The Last Chronicle of Barsetshire: a number of passages, but these two are my favourites:

'By this time, Mr Crawley was looking full into Mr Toogood's face, and seeing that his cousin's eyes were streaming with tears began to get some insight into the man's character, and also some very dim insight into the facts which the man intended to communicate to himself. "I do not as yet fully understand you, sir," said he, "being perhaps in such matters somewhat dull of intellect, but it seemeth to me that you are messenger of glad tidings, whose feet are beautiful upon the mountains'.

and the description of Mr Harding's funeral is beautiful. This is a very abridged version:

'Up to this day, no one would have said specially that Mr Harding was a favourite in the town... But, now that he was gone, men and women told each other how good he had been. They remembered the sweetness of his smile, and talked of loving little words which he had spoken to them... In the transept they were joined by another clergyman whom no one had expected to see that day. The bishop was there, looking old and worn... since his wife's death, no one had seen him out of the palace... But there he was, and they made way for him into the procession behind the two ladies, and the archdeacon, when he saw it, resolved that there should be peace in his heart, if peace might be possible... And so they buried Mr Septimus Harding, formerly Warden of Hiram's Hospital in the city of Barchester, of whom the chronicler may say that that city never knew a sweeter gentleman or a better Christian' .

I must be due another re-read!

LaurieMarlow · 22/02/2019 22:26

‘’I suddenly realize that the bride and my brother are the “we” of me... I love the two of them so much, we belong to be together. I love them so much, because they are the “we” of me.’’

I read that book 25 years ago and that concept of the ‘we of me’ made such an impression. Carson McCullers is so underrated. The Heart is a Lonely Hunter is just haunting.

AnneElliott · 22/02/2019 22:28

Blomptitude beat me to my favourite quote!

My second favourite is "It is a truth universally acknowledged, that a single man of large fortune must be in want of a wife".

Also noted the end to a Tale of two Cities by a pp. I cried for ages after finishing that book.

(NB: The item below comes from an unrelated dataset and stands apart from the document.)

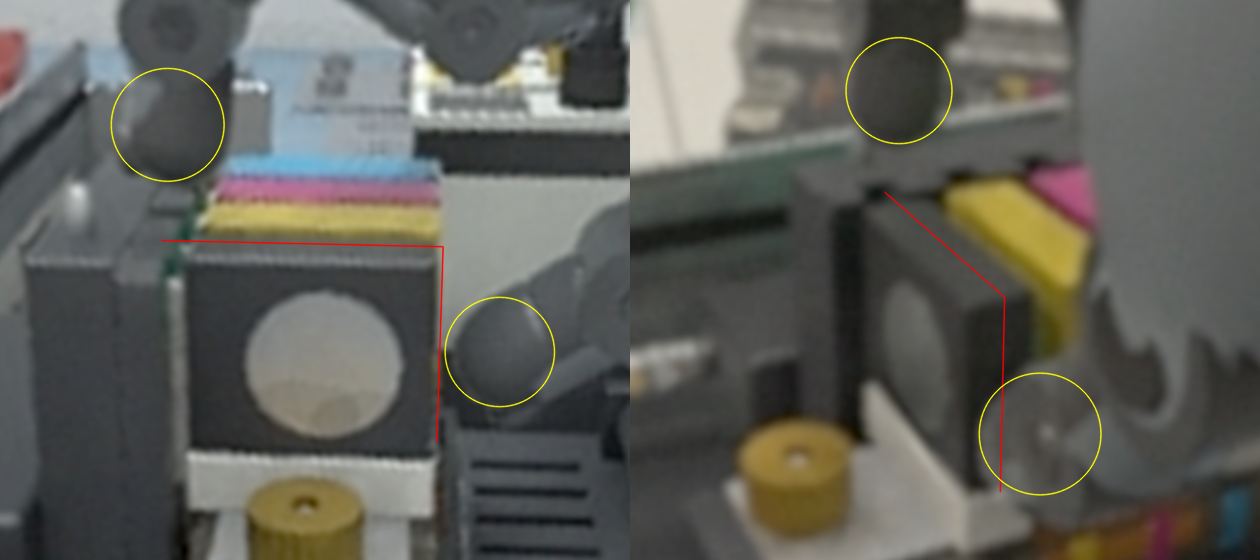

Myusernameismud · 22/02/2019 22:32

Now at last they were beginning Chapter One of the Great Story which no one on earth has read, which goes on for ever, in which every chapter is better than the one before.

The Last Battle-CS Lewis

Myusernameismud · 22/02/2019 22:33

I'm sure it's punctuated better than that, but I'm tired Confused

EwItsAHooman · 22/02/2019 22:45

The quote I posted is from The Poisonwood Bible.

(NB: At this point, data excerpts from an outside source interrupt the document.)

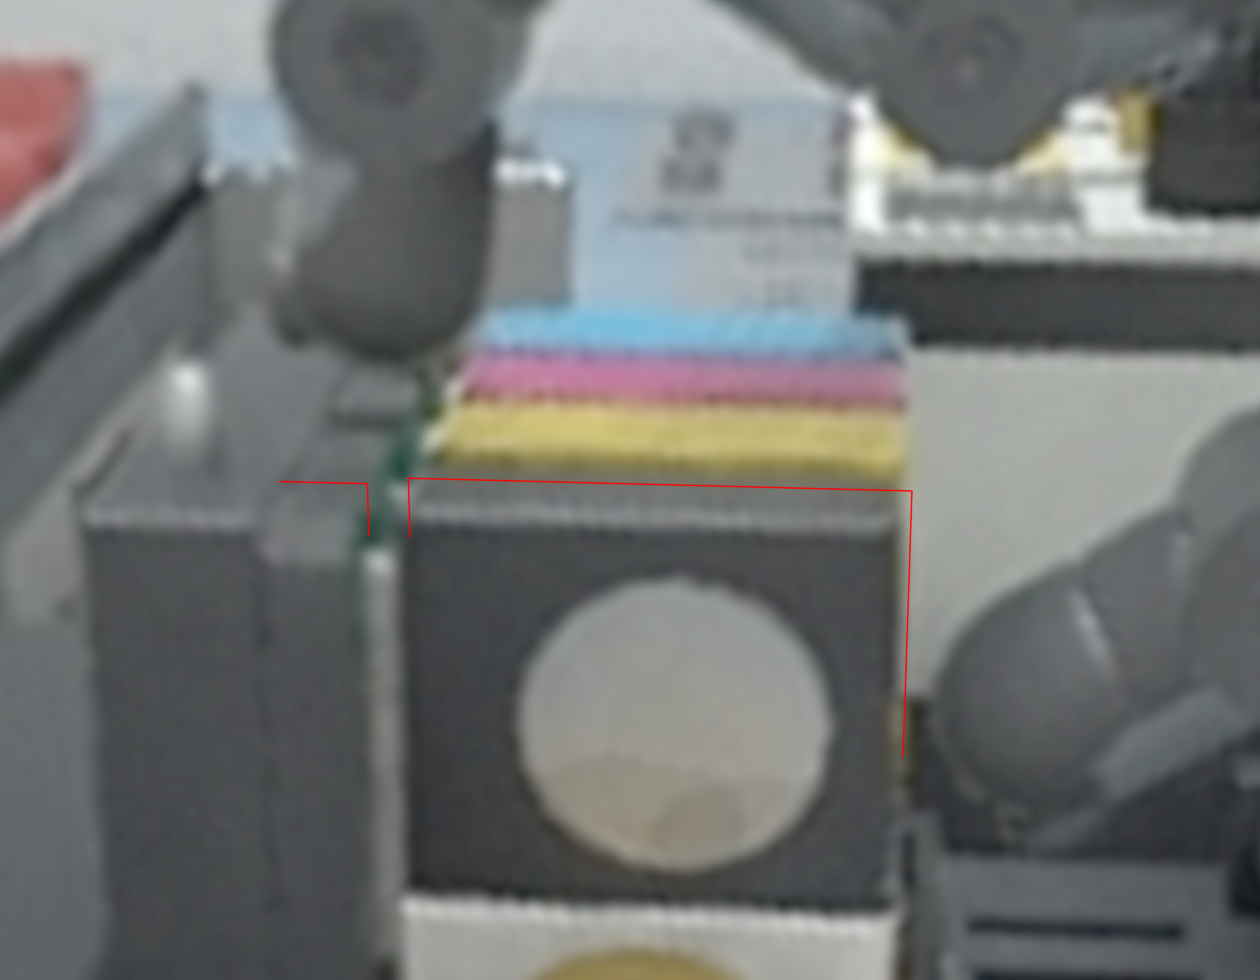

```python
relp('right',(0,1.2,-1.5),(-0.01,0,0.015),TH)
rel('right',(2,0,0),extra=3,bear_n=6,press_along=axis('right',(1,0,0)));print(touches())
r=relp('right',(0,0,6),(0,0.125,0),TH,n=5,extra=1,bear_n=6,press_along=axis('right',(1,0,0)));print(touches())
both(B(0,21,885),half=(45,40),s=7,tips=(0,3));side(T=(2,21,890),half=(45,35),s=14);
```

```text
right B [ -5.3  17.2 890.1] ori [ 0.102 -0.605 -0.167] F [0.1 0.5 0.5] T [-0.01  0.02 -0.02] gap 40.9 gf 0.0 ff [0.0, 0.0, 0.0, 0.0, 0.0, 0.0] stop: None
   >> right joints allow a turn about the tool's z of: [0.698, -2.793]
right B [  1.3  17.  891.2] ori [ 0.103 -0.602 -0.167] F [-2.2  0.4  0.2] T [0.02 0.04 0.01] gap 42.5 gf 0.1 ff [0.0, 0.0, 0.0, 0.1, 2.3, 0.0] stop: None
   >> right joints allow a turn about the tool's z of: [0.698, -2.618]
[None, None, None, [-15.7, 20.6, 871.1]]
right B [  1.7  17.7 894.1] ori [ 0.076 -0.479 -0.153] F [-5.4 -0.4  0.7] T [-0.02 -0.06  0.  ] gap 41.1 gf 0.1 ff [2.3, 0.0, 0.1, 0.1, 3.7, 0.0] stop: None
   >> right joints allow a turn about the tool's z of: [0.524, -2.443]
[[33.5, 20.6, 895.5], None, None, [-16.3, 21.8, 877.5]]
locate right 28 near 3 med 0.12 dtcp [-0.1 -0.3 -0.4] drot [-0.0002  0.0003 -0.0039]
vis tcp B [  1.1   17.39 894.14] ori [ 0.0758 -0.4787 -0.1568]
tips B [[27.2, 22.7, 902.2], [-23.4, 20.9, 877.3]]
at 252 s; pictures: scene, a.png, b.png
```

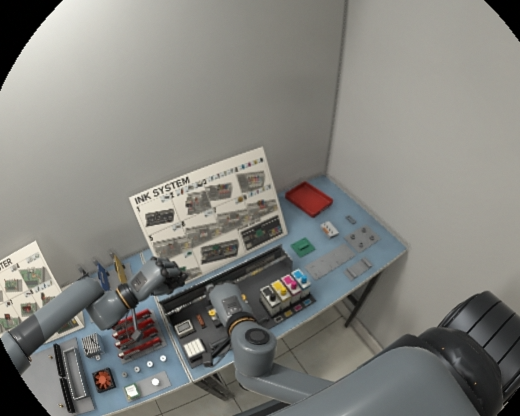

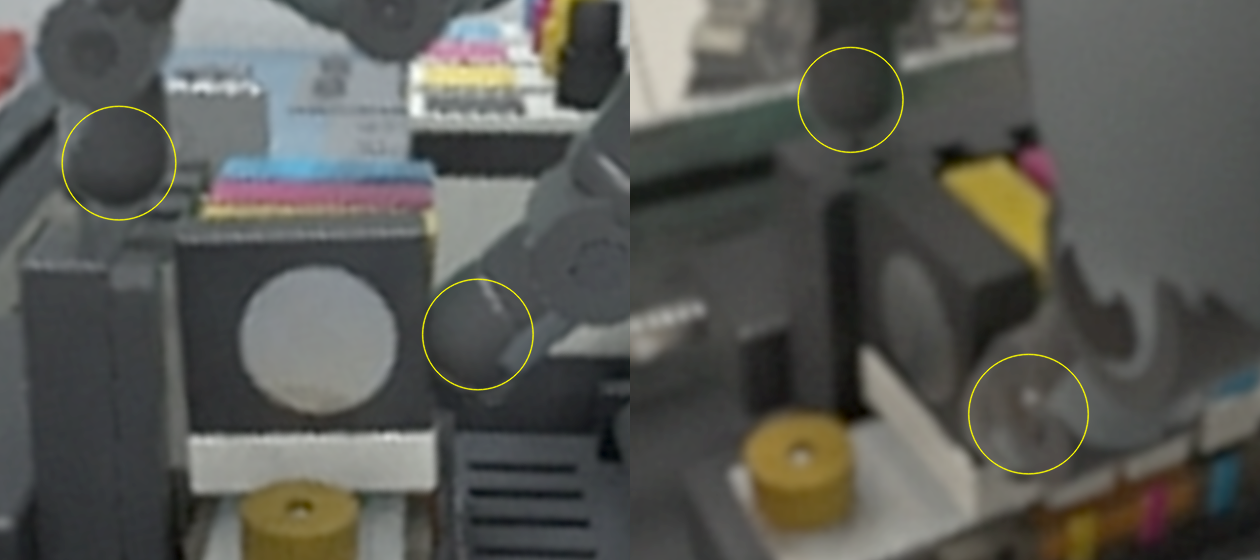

Footlooseandfancyfree · 22/02/2019 22:45

You have done well, little Snowflake. Come home to me now - Paul Gallico

This reminds me of my childhood, and never fails to make me feel emotional!

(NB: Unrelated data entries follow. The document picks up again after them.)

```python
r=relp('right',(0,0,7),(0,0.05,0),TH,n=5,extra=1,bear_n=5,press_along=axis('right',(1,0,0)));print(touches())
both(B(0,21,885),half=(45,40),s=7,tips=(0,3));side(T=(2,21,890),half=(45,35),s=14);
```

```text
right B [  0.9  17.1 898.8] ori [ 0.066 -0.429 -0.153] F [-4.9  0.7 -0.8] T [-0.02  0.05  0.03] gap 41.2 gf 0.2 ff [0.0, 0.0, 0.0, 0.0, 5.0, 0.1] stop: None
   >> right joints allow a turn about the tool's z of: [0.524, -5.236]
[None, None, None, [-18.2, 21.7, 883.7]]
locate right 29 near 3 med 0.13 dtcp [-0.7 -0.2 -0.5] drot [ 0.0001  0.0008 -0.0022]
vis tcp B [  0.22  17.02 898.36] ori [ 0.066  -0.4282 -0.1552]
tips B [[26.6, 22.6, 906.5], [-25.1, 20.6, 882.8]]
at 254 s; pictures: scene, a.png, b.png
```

CaveMum · 22/02/2019 22:54

Douglas Adams - Hitchhikers Guide to the Galaxy:

“It is a well known fact that those people who most want to rule people are, ipso facto, those least suited to do it. To summarize the summary: anyone who is capable of getting themselves made President should on no account be allowed to do the job.”

Very appropriate for current times.

CaveMum · 22/02/2019 22:56

In fact, pretty much every quote listed here: bookriot.com/2012/05/25/the-42-best-lines-from-douglas-adams-the-hitchhikers-guide-to-the-galaxy-series/

crosser62 · 22/02/2019 22:56

But he died anyway...
Frank mccourt Angela’s Ashes.

Took my breath away turning the page seeing that. Then I cried and thought I would never stop.

Livpool · 22/02/2019 23:00

“We’ll be friends forever, won’t we, Pooh?” asked Piglet. “Even longer,” Pooh answered.”

My DS loves it too

Clawdy · 22/02/2019 23:01

"We would have been safe." Heart-breaking last line of Extremely Loud And Incredibly Close.

Livpool · 22/02/2019 23:02

"People generally see what they look for and hear what they listen for."

And this from To Kill a Mockingbird

BrizzleMint · 22/02/2019 23:09

This is a lovely thread but also a very sad one. I appear to have a speck of dust in my eye.